My application, NurseryStax, was built to digitize and simplify how nurseries record, manage, and share data with parents. Administrators and parents will enjoy this application because they gain better insight into what goes on in the classroom. Nursery caregivers give papers to the parents at the end of the day that detail the child’s behavior, growth, and actions, but it ends up taking a lot of time to fill out each form for each child. NurseryStax would solve this problem by implementing a simple interface for caregivers to batch update the parents, and a real-time application that then updates parents/administrators on the fly.
Yuan Wang
San Francisco State University — San Francisco, CA
My name is Yuan Vivien Wang. I am a 3rd year grad student at San Francisco State University majoring in Software Engineering. Growing up as the only girl in my junior high school interested in programming, I have already dreamed to build up something to change people’s lives. I received two B.As from Peking University, China, one in Hindi and the other in Economics. Then I received a MA in theological studies at Harvard Divinity School. Later I was admitted to PHD in religion at Harvard but it was then I realized that my passion for IT can not wait. I became a freelance web developer at the age of 18 and I felt true happiness at SF State in acquiring abilities that I am passionate about and achieving my dreams.  Entering SF State, I completed all the undergrad level class and went on as a researching assistant for Prof Yang Hui, whose major focus is data-mining and cloud computing.

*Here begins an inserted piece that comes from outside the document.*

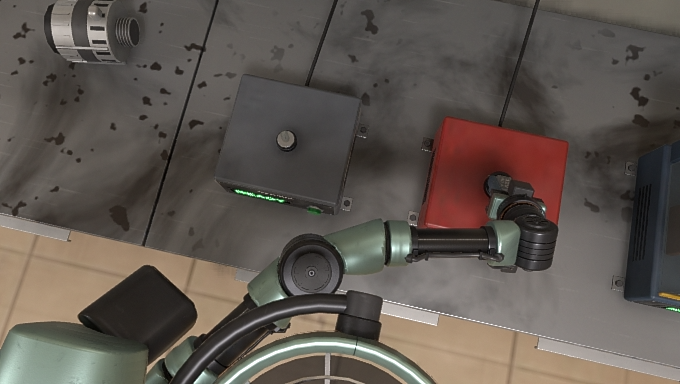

SmartGift is an online web application that allows people create events (like birthday, anniversary), generate wish list and invite friends to contribute. It guarantees saving people’s time and targeting at people’s most desirable gift. At its core, it combines person’s true heart-desired gift with his friends’ collective intelligence and budget. Inspired by wedding registry and Kickstarter, SmartGift is a unique service that offloads the time-consuming and random-goal gift picking efforts and transforms it into an interactive and constructive process for both recipients and givers.
Lyuben Todorov
University of Dundee — Scotland, UK
Firstly, I’m a the system developer at the University of St-Andrews in Scotland, secondly a student at the University of Dundee. Big-data and distributed systems grabbed my interest two years ago during a university project focusing on creating a Twitter clone application. We had a choice of databases and Cassandra was my primary choice. Why? Well, that’s the easiest question I’ll ever answer: New technology is interesting, I love learning about it, and Cassandra does things differently.
The aim of CassTor, the secure replacement for email, is to create a distributed system that can scale proportionally with it’s user base without the need of additional investment allowing for secure and anonymous access to a messaging service for each user whom is part of the system.  Email is used by everyone on a daily bases, but current systems’ security focuses on restricting access between individual users without being concerned about how much ISPs can see. Current systems that provide online anonymity rely on proxy-servers and VPNs to tunnel traffic, with the interface of these services being located in an online web-application. This means that users must first access these services through their web-browser meaning their ISPs still monitor their access to “anonymous” email systems.